Todd Werner: Having the right technology in place can be critical to gaining a competitive advantage. Whether your goal(s) are to gain access to investment/investor data, enhance the investor experience, or something less obvious, selecting a partner with a flexible technology platform can be key to your success. Our approach to platform development involves selecting the best-of-breed technologies and creating a process for these applications to speak to one another using APIs. This means that we can select the best tool for the job to optimize the client experience and help you stand out in a crowded marketplace.
Hortz: What trends are you seeing as to who are the groups most interested in developing these investment vehicles?
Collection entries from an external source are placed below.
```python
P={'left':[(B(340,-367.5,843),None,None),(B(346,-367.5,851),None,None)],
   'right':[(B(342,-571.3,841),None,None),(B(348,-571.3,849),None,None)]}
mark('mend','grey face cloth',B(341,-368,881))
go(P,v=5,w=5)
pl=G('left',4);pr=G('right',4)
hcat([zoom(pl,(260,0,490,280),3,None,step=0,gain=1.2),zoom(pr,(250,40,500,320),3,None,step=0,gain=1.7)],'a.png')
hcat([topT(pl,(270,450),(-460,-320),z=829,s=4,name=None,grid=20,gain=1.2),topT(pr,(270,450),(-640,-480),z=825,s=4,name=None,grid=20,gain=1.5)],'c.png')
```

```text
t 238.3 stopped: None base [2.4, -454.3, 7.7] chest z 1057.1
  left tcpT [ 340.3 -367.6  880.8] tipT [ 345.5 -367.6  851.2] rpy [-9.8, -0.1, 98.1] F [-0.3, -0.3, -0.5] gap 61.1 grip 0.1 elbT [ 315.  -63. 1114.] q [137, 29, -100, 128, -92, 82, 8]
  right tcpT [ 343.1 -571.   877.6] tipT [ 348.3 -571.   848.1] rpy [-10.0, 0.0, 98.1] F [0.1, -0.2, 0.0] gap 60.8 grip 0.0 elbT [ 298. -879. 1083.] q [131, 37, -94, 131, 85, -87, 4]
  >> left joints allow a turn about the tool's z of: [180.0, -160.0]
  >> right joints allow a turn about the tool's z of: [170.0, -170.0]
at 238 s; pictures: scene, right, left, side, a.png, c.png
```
Nick Darsch: We are seeing interest in these structures from a wide variety of investment managers. They can act as a gateway for alternative managers focused on private equity, real estate, credit, or even hedge funds to access a new pool of capital – specifically high-net-worth or retail investors – and diversify their business. There is typically a great deal of education that takes place for those types of sponsors who are new to the ’40 Act and the nuances of selling these products from a distribution (channel/fee) and compliance perspective. It often takes longer to implement these requirements at the sponsor level than most of these firms originally anticipate. We are also seeing interest from traditional ’40 Act sponsors who see the vehicle as an opportunity to leverage their existing distribution network (and potentially investment expertise) to introduce products with higher fees and stickier assets than mutual funds.
Hortz: How can managers determine if these vehicles are the best ones for their investment strategies and if they are prepared to launch these vehicles? How do you help in this process?
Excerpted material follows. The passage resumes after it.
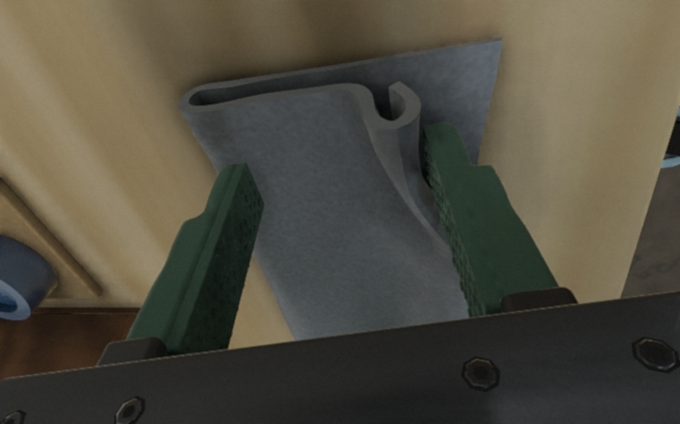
Nick Darsch: The marketplace for these products today is still maturing. Often, managers must pull together a network of resources and subject matter experts to understand the market and use these inputs to help design a successful product. We often say that it takes close to $100m product AUM to put a new fund in a position to succeed, that’s because most of the critical distribution outlets have both track record and fundraising requirements before they will even entertain an interval or tender offer fund. That’s where Ultimus can provide a lot of value. We track the pulse of the market and recent trends from a structuring, demand and regulatory perspective. Our team can introduce the stakeholders that sponsors can engage to help create their product. The space is rapidly evolving, and it is important for sponsors to work with a partner fully invested in the space.
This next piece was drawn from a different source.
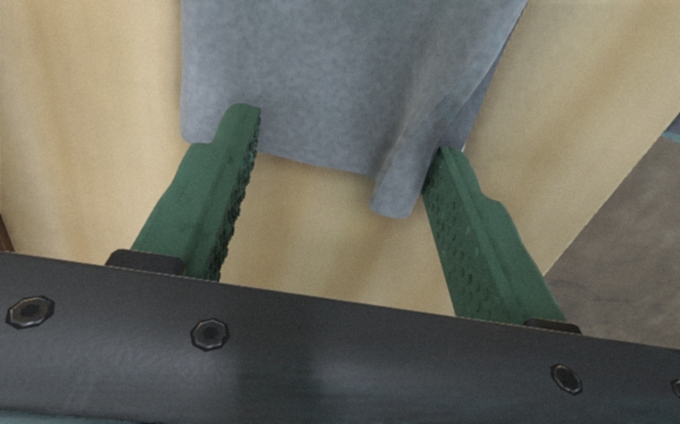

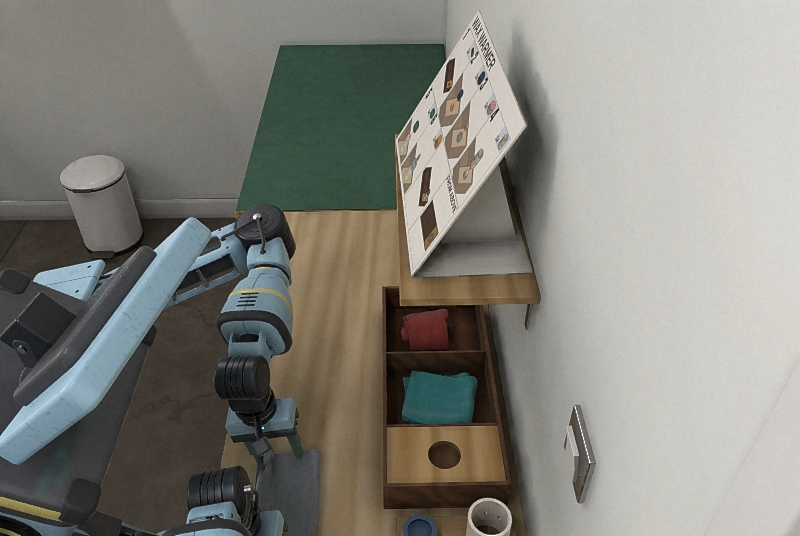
Hortz: Can you share some examples of different interval fund launches you consulted on to illustrate this process?
Nick Darsch: We have had the opportunity to work with many of the new, innovative launches in the past few years. From large multi-national asset managers building out a new retail alts business, to portfolio manager spinouts from some of the largest private equity and credit sponsors, to direct-to-investor/advisor digital platforms, and large alts and ’40 Act sponsors entering the market. The motivations and design of the business in each of those cases are different but the intentional aspect of product design is the same – understanding your client’s needs, how your product can solve those challenges, and marrying those demands within the regulatory framework is critical.
Hortz: Can you offer any advice or recommendations to RIAs and asset managers thinking about launching an interval or tender offer fund?
Nick Darsch: The key is to have a game plan. A ‘build it and they will come’ mentality will not work in this space. More and more products are coming to market. It is critical to design a product here with intentionality and, even though understanding of the structures and asset classes in this space has matured, there is still a huge need for education in the marketplace.